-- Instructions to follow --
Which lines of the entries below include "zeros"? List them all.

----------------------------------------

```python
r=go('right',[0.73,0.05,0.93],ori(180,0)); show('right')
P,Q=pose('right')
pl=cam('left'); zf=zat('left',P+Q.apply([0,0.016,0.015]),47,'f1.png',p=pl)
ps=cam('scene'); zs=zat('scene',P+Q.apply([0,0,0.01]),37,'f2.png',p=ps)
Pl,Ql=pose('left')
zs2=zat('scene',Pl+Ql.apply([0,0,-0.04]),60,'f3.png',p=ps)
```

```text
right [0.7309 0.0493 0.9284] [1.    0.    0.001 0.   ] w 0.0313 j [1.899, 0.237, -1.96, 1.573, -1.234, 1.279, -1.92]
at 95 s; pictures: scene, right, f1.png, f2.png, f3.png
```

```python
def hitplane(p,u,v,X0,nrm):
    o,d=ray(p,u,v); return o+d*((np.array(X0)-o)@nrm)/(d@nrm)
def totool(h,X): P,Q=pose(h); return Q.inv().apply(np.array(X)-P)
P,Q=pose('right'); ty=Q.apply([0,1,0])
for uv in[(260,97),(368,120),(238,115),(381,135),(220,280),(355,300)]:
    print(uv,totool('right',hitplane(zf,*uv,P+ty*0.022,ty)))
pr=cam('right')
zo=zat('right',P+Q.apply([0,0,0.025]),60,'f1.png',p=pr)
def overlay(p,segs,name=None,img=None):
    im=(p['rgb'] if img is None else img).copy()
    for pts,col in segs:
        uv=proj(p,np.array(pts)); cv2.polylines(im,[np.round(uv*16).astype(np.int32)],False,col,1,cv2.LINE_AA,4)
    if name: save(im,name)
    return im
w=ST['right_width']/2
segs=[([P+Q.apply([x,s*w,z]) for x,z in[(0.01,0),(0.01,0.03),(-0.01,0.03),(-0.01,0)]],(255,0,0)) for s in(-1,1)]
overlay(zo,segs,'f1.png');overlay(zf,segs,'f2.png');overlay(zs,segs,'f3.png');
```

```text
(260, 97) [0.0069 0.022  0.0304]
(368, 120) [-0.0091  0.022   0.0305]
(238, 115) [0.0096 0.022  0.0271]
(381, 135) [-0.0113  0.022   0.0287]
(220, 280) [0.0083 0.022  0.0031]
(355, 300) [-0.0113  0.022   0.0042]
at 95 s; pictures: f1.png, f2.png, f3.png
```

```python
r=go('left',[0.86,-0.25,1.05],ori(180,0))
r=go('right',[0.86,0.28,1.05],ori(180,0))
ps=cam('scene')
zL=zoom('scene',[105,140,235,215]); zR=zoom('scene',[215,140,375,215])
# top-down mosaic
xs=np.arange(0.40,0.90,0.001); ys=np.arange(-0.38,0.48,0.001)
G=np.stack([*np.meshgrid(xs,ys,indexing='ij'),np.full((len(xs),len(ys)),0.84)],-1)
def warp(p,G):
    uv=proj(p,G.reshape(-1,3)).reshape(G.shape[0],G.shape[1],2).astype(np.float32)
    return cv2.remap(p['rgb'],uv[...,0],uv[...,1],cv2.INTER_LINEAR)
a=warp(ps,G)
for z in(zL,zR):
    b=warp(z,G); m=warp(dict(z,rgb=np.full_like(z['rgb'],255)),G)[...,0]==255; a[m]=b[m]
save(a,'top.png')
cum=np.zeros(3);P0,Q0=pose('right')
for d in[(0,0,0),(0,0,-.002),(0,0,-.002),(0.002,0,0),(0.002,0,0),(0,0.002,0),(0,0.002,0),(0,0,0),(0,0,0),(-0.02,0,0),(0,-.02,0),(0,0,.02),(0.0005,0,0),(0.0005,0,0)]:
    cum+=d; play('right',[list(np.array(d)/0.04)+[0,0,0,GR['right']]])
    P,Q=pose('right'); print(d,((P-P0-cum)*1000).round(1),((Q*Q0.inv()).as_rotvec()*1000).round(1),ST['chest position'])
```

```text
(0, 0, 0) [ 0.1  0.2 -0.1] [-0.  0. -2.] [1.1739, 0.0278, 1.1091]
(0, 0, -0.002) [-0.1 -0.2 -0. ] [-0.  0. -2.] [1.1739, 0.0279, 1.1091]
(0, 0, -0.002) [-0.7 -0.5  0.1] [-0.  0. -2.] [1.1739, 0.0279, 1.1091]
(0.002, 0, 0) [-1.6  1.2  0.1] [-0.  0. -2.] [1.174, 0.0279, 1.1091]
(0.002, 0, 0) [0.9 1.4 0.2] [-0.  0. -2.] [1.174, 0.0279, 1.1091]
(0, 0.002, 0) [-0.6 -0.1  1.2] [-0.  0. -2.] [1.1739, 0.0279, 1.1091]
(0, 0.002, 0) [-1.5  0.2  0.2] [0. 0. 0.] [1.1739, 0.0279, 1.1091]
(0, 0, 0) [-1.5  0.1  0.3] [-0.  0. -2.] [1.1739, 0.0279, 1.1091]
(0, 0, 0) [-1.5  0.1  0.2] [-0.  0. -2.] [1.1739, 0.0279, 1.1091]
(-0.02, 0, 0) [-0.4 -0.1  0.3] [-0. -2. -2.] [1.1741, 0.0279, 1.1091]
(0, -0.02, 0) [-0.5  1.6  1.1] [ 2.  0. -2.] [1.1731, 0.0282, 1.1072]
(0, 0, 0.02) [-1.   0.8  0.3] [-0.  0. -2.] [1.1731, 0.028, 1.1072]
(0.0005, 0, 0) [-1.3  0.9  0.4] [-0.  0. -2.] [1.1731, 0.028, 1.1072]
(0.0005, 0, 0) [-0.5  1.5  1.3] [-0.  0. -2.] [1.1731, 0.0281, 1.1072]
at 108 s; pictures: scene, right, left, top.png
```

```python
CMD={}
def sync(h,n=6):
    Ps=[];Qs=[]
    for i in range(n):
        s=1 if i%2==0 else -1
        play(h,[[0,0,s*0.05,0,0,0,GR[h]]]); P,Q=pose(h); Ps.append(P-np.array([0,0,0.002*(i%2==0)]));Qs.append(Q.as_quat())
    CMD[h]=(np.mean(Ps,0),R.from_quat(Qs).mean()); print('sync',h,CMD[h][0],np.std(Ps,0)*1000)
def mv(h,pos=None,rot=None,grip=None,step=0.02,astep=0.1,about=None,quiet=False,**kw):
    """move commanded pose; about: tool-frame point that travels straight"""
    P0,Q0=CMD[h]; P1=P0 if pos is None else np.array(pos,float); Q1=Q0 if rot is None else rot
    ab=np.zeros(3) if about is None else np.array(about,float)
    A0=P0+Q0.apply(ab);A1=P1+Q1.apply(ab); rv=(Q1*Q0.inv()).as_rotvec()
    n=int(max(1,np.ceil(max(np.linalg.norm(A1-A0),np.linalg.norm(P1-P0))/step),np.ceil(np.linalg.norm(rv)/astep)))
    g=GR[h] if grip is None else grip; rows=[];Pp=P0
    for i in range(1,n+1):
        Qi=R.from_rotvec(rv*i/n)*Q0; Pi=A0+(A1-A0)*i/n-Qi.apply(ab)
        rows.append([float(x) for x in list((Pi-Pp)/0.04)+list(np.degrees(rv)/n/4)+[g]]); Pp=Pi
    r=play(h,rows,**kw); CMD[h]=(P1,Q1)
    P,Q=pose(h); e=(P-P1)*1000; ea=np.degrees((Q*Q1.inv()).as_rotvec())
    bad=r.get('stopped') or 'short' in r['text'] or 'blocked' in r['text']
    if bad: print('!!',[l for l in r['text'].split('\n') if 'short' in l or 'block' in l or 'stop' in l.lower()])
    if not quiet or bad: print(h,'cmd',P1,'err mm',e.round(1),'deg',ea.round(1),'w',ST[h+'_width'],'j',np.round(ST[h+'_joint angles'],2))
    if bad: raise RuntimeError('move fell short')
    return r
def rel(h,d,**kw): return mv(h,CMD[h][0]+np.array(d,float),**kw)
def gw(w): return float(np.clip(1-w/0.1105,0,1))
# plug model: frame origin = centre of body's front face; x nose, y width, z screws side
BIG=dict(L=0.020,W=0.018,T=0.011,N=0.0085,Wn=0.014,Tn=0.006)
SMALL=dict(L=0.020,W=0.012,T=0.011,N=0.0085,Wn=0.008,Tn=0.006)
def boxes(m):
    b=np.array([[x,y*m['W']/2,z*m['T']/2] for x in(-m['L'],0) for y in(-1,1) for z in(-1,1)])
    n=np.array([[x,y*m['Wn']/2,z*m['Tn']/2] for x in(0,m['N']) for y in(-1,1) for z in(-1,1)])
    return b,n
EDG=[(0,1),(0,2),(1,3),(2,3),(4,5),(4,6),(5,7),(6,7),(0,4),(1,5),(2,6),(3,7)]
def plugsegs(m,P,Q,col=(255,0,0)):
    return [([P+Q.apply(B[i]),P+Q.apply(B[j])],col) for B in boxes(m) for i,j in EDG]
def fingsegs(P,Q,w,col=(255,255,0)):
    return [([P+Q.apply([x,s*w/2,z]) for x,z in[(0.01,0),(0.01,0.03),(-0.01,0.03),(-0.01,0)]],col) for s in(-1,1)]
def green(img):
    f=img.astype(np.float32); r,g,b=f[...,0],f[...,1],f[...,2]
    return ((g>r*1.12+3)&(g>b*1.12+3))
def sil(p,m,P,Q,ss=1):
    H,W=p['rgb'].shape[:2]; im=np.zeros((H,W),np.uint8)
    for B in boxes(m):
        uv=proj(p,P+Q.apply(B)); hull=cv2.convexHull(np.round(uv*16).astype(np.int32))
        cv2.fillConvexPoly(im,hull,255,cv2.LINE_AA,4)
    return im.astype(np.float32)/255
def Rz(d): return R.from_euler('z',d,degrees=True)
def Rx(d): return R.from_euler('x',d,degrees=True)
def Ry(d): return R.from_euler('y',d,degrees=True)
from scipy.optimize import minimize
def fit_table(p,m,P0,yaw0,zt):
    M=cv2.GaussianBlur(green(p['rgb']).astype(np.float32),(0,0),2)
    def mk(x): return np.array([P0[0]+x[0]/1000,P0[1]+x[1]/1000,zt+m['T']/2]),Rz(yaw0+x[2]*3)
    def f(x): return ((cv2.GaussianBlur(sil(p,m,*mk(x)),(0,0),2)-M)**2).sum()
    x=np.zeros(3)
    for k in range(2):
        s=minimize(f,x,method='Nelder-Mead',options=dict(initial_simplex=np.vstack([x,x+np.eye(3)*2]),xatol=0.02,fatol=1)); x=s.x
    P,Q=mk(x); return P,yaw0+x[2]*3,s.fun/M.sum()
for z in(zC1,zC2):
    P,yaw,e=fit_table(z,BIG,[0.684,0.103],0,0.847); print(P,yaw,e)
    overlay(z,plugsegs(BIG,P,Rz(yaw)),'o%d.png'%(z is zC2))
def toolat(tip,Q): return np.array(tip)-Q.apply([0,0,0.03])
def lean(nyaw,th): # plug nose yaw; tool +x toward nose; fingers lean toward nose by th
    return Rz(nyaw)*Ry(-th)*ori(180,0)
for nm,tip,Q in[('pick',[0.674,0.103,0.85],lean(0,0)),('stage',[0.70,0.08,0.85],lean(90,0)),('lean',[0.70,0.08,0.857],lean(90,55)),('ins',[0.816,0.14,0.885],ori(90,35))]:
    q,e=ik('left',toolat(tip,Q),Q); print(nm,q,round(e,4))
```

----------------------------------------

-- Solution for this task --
cum=np.zeros(3);P0,Q0=pose('right')
    ab=np.zeros(3) if about is None else np.array(about,float)
    H,W=p['rgb'].shape[:2]; im=np.zeros((H,W),np.uint8)
    x=np.zeros(3)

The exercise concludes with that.